Think about how often you use iTunes to play a video on your iPhone. If you're like me -- and I'll bet you are -- you're using YouTube for video and the iTunes App Store to deliver new software and software updates.

This model can't last if YouTube becomes a rental hub, and that creates an opportunity for Netflix. A simple app could connect Apple's trailers site with your Netflix account to instantly add your favorite previewed flicks to your queue. And that's just the beginning.

2. Carriers need a bigger load
From time to time, we all complain about the service that our mobile carriers provide. AT&T (NYSE:T) has often been subpar in serving me as an iPhone owner. Others, too.

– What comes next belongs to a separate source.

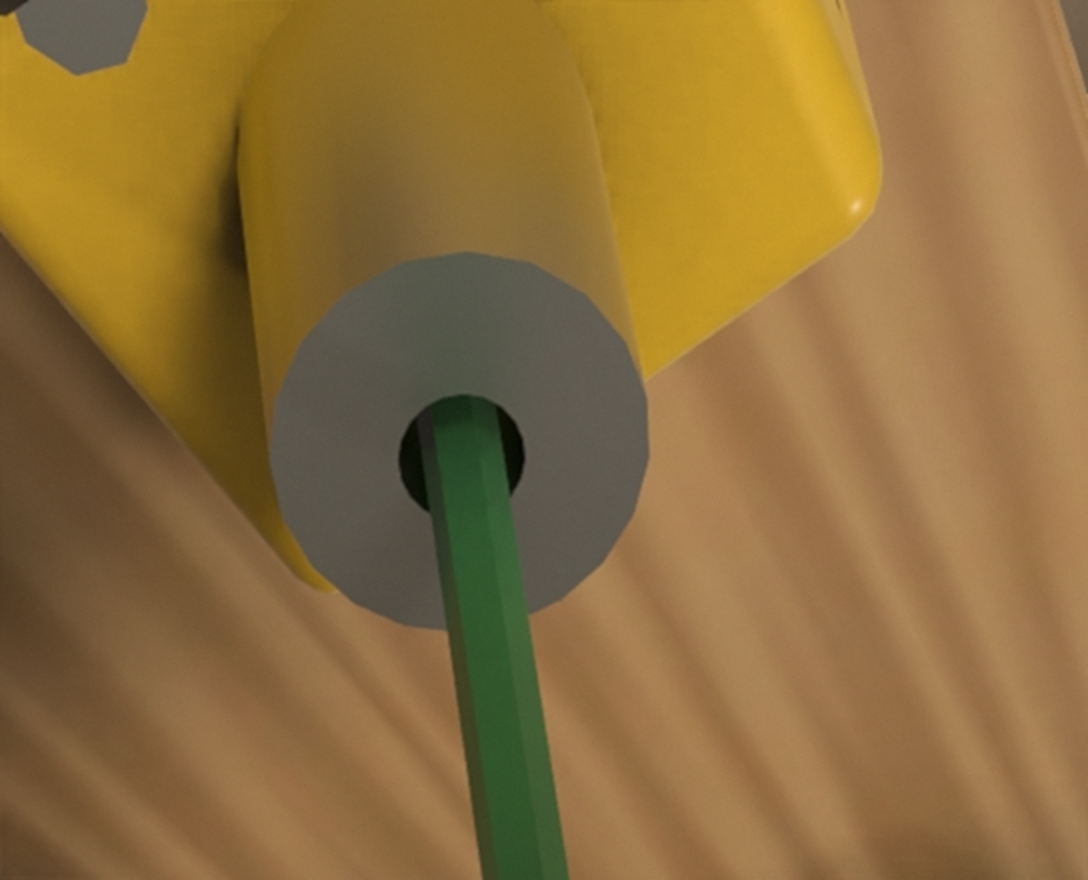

This is at least partly due to the volume of data pumped through Ma Bell's wireless pipes. There's too much of it now, and the load is growing daily. AT&T is spending billions to meet the demands on its infrastructure, causing some to question whether the iPhone is even worth the hassle.

Here's the problem: Nokia's (NYSE:NOK) handsets and Research In Motion's (NASDAQ:RIMM) not-quite-as-onerous BlackBerry don't consume as much high-value traffic as the iPhone does, which chews application data like a cow chews prairie grass.

That's important if you think of traffic as freight. United Parcel Service makes its biggest dollars from odd-sized, gotta-have-it-tomorrow deliveries. In a similar way, AT&T, Verizon (NYSE:VZ), and Sprint Nextel should be able to value-price traffic that crosses their networks -- the data freight, you might call it. Movies are data freight that carriers want to deliver.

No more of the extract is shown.